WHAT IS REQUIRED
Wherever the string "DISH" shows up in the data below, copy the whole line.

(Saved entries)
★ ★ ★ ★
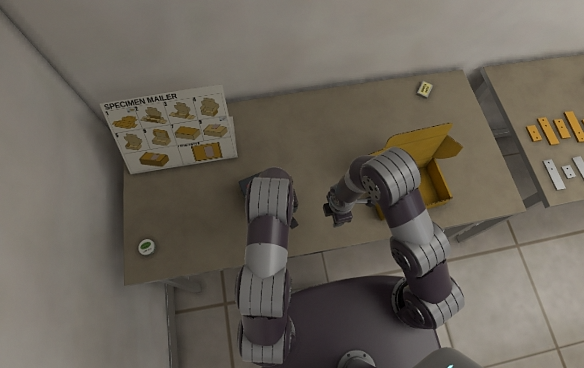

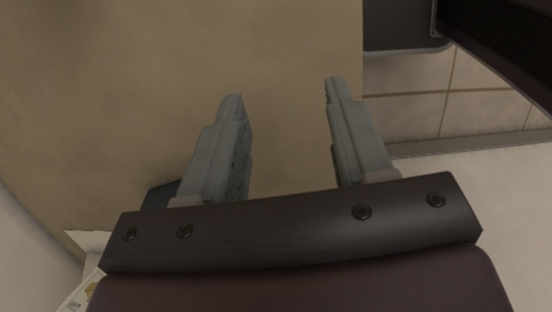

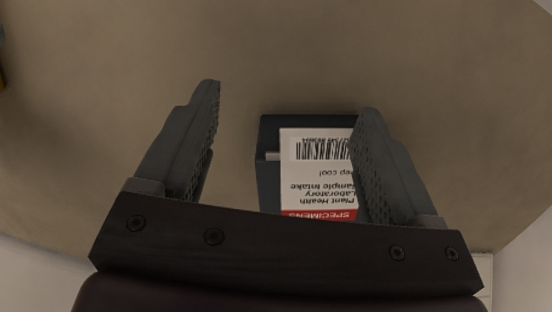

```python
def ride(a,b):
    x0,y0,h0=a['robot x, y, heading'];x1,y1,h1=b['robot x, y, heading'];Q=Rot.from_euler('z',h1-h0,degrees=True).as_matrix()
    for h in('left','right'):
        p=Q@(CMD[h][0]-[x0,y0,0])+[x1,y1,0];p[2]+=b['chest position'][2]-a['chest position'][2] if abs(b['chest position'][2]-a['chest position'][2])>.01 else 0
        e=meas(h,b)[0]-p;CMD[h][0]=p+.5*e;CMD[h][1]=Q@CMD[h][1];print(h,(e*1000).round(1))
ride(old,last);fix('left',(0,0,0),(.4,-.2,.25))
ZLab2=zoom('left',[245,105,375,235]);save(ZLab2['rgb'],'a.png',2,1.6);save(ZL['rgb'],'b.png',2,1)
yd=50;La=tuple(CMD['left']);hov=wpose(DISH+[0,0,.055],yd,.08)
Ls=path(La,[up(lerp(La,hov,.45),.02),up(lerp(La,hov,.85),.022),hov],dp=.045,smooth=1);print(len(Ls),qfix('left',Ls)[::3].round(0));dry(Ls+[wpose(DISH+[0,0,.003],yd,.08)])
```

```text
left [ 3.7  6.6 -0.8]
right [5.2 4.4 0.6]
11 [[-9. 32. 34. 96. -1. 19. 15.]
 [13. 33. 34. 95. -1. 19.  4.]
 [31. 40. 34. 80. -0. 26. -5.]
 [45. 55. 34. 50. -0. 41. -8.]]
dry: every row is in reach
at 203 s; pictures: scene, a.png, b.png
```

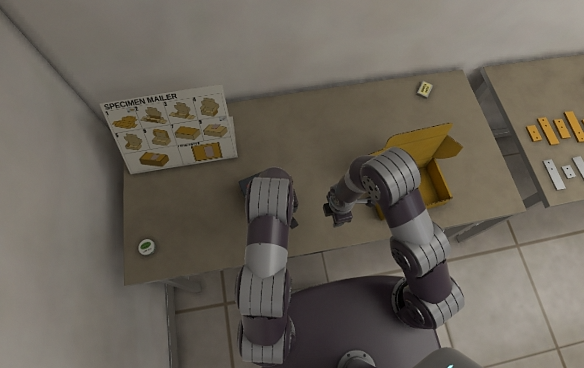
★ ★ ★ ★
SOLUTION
yd=50;La=tuple(CMD['left']);hov=wpose(DISH+[0,0,.055],yd,.08)
Ls=path(La,[up(lerp(La,hov,.45),.02),up(lerp(La,hov,.85),.022),hov],dp=.045,smooth=1);print(len(Ls),qfix('left',Ls)[::3].round(0));dry(Ls+[wpose(DISH+[0,0,.003],yd,.08)])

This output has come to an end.